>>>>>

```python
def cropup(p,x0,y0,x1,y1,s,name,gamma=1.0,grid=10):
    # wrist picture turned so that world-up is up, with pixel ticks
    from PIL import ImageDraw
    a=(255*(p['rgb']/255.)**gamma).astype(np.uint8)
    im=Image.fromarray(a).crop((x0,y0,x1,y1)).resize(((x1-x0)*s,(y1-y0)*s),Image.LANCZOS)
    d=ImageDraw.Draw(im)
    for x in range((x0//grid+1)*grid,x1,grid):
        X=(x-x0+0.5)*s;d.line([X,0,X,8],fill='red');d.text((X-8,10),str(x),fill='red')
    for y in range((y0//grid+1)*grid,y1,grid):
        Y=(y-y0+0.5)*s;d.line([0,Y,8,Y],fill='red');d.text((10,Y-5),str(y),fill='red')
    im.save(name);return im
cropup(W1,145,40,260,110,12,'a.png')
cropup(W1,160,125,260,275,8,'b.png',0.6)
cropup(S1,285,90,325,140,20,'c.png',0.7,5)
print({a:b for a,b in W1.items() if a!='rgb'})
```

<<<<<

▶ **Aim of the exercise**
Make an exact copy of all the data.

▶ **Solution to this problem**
```python
def cropup(p,x0,y0,x1,y1,s,name,gamma=1.0,grid=10):
    # wrist picture turned so that world-up is up, with pixel ticks
    from PIL import ImageDraw
    a=(255*(p['rgb']/255.)**gamma).astype(np.uint8)
    im=Image.fromarray(a).crop((x0,y0,x1,y1)).resize(((x1-x0)*s,(y1-y0)*s),Image.LANCZOS)
    d=ImageDraw.Draw(im)
    for x in range((x0//grid+1)*grid,x1,grid):
        X=(x-x0+0.5)*s;d.line([X,0,X,8],fill='red');d.text((X-8,10),str(x),fill='red')
    for y in range((y0//grid+1)*grid,y1,grid):
        Y=(y-y0+0.5)*s;d.line([0,Y,8,Y],fill='red');d.text((10,Y-5),str(y),fill='red')
    im.save(name);return im
cropup(W1,145,40,260,110,12,'a.png')
cropup(W1,160,125,260,275,8,'b.png',0.6)
cropup(S1,285,90,325,140,20,'c.png',0.7,5)
print({a:b for a,b in W1.items() if a!='rgb'})
```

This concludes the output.